Wolves were eradicated by ranchers and hunters for their reasons. I don't judge the logic, wolves are obviously competition.

But I think it's probably not all that controversial to suggest that killing so many bison, wolves and other species hasn't been our best moment in trying for a little harmony with nature.

So can I ask people to explain why we should or should not oppose reintroduction of wolves? Not emotional, Little Red Riding Hood was killed by a big, bad wolf nonsense. But actual reasons.

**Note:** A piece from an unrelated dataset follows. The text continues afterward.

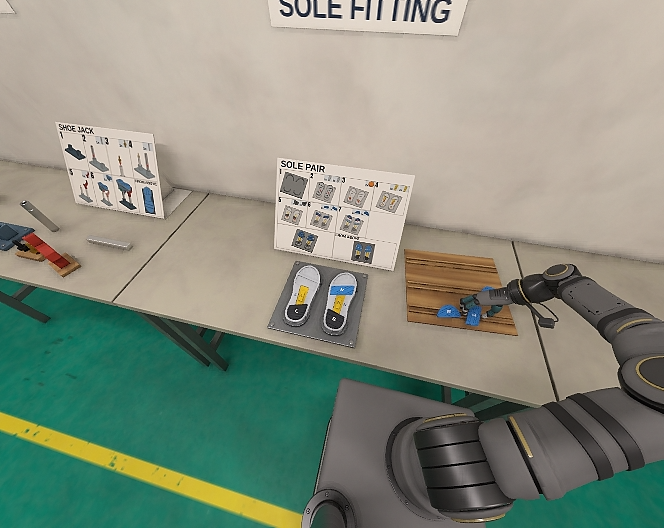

I know ranchers want no predators but if there's a cost to be borne by losing a few head there's worse subsidies and pork barrels filled by dump trucks of public money and compensating ranchers is barely a briefcase full. They already have hundreds of millions of acres of BLM land they lease at under market rates (compared to private silage farming). I'm not ignorant to the economic reality that meat comes with costs. You either hunt or ranch it and that ain't free.
Wolves and people don't cohabitate well. Wolves roam over vast amounts of land and don't stay in one place. They will wander into populated areas. Or most likely they will go into Wyoming and get shot. Coyotes and Foxes are scavengers and can live alongside people very well. Wolves attack people and kids, whereas pretty much nothing else in Colorado does. Even mountain lion or bear attacks are extremely rare and usually can be pinned on the person for doing something they shouldn't have. Wolves stalk people.

I find the whole thing crazy. This is tyranny of the majority. It was just a "feel good" bill that serves no actual purpose except to make people feel better about "belonging in nature" or " living in harmony" passed by only 1% majority. Nearly everyone that voted yes lives in a metro area and has no stakes in the game. Then we couldn't find a state willing to sell us wolves (oh gee wonder why) until the very last minute and bought wolves from Oregon, the state having come into possession of these wolves because they were attacking livestock and were trapped.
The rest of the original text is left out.